WHS trends in 2022 Australia
22 February 2022
How time flies! It’s nearly 12 months since we started Ashurst Risk Advisory, working with Lea Constantine and the Ashurst Legal WHS team to build our legal led consulting model.
The four trends are relevant to all organisations. They require careful risk assessments and consideration of their growing impact, not only to your people's health and safety, but also to the organisation's productivity, performance, compliance with law, brand and reputation, and its bottom-line.
Covid-19 and its effect on organisations and their people has meant WHS is a priority risk for all employers, and across all industries. A failure by some leaders to assess, consult and/or minimise WHS risk through an effective hierarchy of controls (or making poor personal decisions) has led to some executives and directors being called out in the media, damaging individual and corporate reputations and brands.
Here are the top 4 WHS risks to look out for in 2022.
Throughout 2022, organisation's Boards and executives will face a multitude of strategic challenges. Top of the list is the global labour shortage. Australia finds itself dealing with the effects of negative net migration and prolonged closed borders.
Organisations are now grappling with attracting and retaining top talent in a highly competitive global marketplace. Executives must also focus on re-training their workforce with the digital capability required to successfully execute their transformation agenda and succeed in the current environment.
Whilst the Covid-19 pandemic forced executives to execute digital transformation rapidly, this also introduced additional cyber security risks that are quickly becoming the norm for Boards and executives to monitor, assess and remediate. Next on the agenda for executives is understanding how to build a high performing and productive workforce, which will likely see many iterations over the next three to five years until the 'sweet spot' is found. Finally, as if these challenges weren't enough, the rising social discourse demands Boards and executives address critical issues such as climate change and inequality.
Each of these challenges and the legal risks surrounding them is not an 'of the moment' issue. They will persist over the next three to five years, bringing enormous performance and productivity pressures for Boards and executives at the individual and organisational level.
Boards and executives must be cognitively healthy and 'firing all on cylinders' to meet the challenges they face. Yet, we know few of them rarely stop to ask themselves three fundamental questions:
1) How cognitively healthy is my C-Suite?
2) How cognitively healthy are the top 10% of my leader’s brains when they turn up to work each day?
3) What can I do to maximise the cognitive health, performance and productivity of my top leaders?
"…Our most recent national survey conducted in 2018 showed that sexual harassment in Australian workplaces is widespread and pervasive. One in three people experienced sexual harassment at work in the past five years.
Underpinning this aggregate figure is an equally shocking reflection of the gendered and intersectional nature of workplace sexual harassment.

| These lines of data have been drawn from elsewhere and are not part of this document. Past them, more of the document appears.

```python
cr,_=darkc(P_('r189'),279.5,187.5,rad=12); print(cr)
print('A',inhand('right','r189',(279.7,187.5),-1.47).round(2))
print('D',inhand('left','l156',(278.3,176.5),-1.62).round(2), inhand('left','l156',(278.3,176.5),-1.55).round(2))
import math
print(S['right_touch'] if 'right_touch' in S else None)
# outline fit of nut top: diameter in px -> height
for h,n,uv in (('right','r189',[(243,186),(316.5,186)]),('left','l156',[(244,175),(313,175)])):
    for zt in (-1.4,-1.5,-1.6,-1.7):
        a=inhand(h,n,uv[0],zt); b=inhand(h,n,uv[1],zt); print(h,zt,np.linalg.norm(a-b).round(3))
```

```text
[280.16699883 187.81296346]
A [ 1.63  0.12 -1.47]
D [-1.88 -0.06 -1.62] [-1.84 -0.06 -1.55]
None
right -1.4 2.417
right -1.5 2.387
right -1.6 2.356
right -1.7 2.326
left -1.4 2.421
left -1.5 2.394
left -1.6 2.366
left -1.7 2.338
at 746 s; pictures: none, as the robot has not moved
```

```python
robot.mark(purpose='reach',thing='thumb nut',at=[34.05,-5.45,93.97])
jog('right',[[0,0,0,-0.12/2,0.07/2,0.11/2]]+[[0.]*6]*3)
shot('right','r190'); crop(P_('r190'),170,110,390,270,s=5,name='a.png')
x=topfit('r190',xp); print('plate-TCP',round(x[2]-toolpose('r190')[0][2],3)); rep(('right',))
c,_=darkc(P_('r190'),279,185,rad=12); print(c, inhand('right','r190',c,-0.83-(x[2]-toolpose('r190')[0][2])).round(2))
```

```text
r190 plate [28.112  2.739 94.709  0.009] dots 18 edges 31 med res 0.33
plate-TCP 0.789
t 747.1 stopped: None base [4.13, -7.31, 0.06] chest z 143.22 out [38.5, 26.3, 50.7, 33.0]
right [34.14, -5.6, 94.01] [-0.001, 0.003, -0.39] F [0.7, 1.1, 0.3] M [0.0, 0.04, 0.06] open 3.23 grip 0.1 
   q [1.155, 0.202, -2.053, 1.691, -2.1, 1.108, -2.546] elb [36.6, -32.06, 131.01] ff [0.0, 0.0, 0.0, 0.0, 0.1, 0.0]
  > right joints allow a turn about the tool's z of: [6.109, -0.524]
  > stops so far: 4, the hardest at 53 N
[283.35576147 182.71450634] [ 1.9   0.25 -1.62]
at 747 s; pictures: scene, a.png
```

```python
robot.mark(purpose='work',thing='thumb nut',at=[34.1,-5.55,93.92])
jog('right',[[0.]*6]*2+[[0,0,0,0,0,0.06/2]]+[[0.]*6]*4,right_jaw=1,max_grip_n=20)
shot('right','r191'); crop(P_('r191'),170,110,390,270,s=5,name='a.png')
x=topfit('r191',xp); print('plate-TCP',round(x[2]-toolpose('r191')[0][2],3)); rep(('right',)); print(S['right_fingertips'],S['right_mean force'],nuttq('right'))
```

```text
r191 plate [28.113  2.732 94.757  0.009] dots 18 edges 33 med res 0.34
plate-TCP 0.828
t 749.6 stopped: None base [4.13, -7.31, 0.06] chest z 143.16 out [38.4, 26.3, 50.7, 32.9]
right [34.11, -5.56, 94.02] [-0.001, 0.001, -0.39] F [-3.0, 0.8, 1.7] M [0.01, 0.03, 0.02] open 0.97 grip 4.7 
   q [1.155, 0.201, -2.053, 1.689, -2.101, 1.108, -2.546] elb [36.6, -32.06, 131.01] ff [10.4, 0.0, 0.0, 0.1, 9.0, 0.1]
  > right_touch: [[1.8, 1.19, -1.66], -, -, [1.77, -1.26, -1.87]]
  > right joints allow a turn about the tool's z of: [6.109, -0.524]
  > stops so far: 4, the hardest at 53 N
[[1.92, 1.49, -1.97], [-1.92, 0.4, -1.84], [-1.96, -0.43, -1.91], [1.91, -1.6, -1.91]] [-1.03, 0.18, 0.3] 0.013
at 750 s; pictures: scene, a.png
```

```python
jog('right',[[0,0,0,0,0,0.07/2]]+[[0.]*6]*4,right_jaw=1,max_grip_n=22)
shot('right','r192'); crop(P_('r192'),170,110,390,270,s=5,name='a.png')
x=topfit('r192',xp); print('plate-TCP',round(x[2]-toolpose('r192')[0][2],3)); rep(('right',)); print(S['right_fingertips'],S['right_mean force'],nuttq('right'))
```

As the 2018 National Survey revealed, almost two in five women (39%) and just over one in four men (26%) have experienced sexual harassment in the workplace in the past five years. Aboriginal and Torres Strait Islander people were more likely to have experienced workplace sexual harassment than people who are non-Indigenous (53% and 32% respectively).
Sexual harassment is not a women’s issue: it is a societal issue, which every Australian, and every Australian workplace, can contribute to addressing.
Workplace sexual harassment is not inevitable. It is not acceptable. It is preventable…" (Quote from Kate Jenkins, Sex Discrimination Commissioner's Respect@Work report)
Sexual harassment, and its associated psychosocial risk, is a significant issue in many workplaces. It is both an employment and WHS risk which requires employers to turn their minds to legal and operational issues, including the implementation of a targeted risk management framework. An absence of reporting does not mean that the risk doesn't exist.
The intersection between employment and WHS laws can sometimes be tricky to manage and it will be important that risks of sexual harassment, and the associated psychosocial issues, are considered and coordinated through both lenses.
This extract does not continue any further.